При коммунистах с душевным здоровьем людей разбирались просто. Подавленность, шизофрения, маниакально-депрессивный синдром, а хуже всего – публичное высказывание взглядов, шедших вразрез с государственными, были всего лишь отражением психического заболевания, и таких людей следовало держать в изоляции от остальных. Болезнь вменялась человеку в вину. Ты, говорило государство, плачешь, сталкиваясь с грубой реальностью этого мира, и думаешь, что умеешь отличать правду от лжи, а стало быть, ты сам навлек на себя болезнь. И должен быть благодарен своей стране даже за ту малую толику сострадания, которую она в состоянии тебе дать.
Мы называем это болезнью, признался мне как-то шепотом один здешний врач, которого я встретила в Вене, но куда легче возложить вину на болезнь, чем обвинить во всем самого человека.
Коммунизм пал, но идеи так просто не исчезают. И я прекрасно знала это, когда несколько лет назад, очистив счета и лишив семьи Хорста Гюблера, привела его тело к дверям приюта и сказала: «Помогите мне, мне кажется, что в меня вселился дьявол».
Дежурная попросила меня представиться.
– Натан Койл, – назвалась я, имитируя канадский акцент. Он мало чем отличался от моего американского выговора, если исключить произношение звука «зэ», но словацкая матрона за стойкой не разбиралась в подобных тонкостях. – Я племянник мистера Гюблера. И приехал навестить дядюшку.
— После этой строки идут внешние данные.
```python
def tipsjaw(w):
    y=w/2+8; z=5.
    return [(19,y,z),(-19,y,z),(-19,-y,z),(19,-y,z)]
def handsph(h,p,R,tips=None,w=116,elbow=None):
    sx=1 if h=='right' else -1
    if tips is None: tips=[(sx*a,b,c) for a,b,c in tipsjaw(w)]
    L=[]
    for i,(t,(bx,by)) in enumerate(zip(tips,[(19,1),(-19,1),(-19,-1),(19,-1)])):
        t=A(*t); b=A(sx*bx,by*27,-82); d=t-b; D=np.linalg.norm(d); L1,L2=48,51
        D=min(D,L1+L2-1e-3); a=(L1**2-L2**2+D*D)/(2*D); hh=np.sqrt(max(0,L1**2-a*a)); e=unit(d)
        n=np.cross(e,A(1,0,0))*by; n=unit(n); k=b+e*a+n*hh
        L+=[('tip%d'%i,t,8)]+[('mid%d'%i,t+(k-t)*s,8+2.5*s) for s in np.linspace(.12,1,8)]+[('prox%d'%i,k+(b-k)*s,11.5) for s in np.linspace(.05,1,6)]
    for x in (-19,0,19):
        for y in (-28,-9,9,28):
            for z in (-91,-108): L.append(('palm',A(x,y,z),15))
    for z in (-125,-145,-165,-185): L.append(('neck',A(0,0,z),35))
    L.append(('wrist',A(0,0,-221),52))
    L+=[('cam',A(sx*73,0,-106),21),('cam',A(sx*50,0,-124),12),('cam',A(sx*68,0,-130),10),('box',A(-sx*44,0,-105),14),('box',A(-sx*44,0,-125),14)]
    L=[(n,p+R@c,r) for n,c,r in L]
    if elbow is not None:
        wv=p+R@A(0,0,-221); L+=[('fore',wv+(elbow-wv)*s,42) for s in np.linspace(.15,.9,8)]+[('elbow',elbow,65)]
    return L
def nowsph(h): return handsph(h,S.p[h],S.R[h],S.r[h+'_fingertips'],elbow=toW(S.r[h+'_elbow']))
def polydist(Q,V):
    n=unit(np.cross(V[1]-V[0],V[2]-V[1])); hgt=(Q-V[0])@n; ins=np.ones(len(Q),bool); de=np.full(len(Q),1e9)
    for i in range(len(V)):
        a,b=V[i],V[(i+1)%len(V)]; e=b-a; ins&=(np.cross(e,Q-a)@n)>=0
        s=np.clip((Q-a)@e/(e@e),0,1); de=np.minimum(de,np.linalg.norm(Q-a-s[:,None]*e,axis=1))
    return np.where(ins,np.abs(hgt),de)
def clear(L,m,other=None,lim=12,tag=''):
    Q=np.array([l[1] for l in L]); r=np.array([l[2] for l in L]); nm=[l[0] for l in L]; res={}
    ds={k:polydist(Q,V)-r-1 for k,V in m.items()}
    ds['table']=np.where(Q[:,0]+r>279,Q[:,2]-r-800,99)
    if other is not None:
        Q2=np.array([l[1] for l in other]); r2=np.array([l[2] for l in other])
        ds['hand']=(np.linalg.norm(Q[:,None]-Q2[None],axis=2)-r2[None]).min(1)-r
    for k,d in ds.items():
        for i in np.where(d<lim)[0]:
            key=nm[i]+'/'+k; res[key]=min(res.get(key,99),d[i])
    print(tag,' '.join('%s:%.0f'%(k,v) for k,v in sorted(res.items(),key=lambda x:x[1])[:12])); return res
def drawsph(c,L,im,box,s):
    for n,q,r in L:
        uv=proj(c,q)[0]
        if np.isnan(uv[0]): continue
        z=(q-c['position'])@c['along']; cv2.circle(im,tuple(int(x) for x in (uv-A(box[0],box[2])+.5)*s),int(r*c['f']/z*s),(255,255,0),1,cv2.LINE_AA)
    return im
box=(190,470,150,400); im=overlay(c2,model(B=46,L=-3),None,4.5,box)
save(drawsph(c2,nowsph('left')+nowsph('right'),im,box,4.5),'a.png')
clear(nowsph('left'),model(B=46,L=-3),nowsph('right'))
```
Казалось, это до глубины души потрясло ее.
– Как же так? – спросила она. – Вы почему-то не сказали нам, что вы его племянник, когда в прошлый раз приезжали к нему, мистер Койл!
– Разве я об этом не упомянул? Вот странно! Возможно, мои мысли были слишком заняты другими заботами. Был немного сам не свой. Не напомните, когда я был у вас прежде?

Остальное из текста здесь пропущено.